Heh...alright, let's do this.  @Veltigar has inspired me.  I find it hilarious that Jaws, Jurassic Park, ET are being referred to as "great" films.  It's generous to call them good films.  Great blockbusters?  Undoubtedly. 

 

See not liking blockbusters and therefore not putting Spielberg as a top director on that basis would be totally fair, can't argue, you do you.

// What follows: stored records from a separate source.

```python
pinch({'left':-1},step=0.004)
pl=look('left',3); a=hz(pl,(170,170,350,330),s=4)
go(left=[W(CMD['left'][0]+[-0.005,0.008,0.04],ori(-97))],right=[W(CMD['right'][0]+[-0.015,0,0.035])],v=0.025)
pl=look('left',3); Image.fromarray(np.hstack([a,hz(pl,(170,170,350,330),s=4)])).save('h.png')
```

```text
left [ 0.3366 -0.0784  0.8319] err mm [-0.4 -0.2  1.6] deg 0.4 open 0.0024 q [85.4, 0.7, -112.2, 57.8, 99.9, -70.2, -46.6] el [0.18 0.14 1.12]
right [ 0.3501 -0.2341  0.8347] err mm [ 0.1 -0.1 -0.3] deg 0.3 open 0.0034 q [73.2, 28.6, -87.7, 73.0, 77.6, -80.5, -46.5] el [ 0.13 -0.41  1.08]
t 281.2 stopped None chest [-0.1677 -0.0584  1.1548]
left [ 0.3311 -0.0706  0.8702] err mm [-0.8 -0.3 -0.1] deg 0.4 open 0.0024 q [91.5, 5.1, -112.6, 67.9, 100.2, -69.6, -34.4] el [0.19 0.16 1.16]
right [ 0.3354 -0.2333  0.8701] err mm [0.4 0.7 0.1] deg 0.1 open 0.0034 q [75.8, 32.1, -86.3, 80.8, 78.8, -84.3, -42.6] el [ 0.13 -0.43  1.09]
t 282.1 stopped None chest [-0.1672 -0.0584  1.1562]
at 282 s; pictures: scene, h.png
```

But then you name Nolan as your alternative. The guy all about making blockbusters, but with added brainteasers pretending to be philosophy that he massively overeggs and then fails to understand himself. The guy who watched a lot of Satoshi Kon and Stanley Kubrick but didn't understand much of it. TDK, Batman Begins, Memento and Dunkirk are admittedly very good films and he's made more good films than bad ones, but they're not all-time classics. It'd be like labelling Alex Proyas as an all-time director coz he made Dark City and the Crow, albeit admittedly Nolan is never likely to make a Gods of Egypt.  TDKR and Inception are bad movies though despite both having good bits in, and Interstellar is also pretty bad, just enjoyable with it.

Nolan could never film a dialogue/monologue scene like the Indianapolis scene in Jaws. He could never escelate tension and spectacle like the T-Rex scene in Jaws.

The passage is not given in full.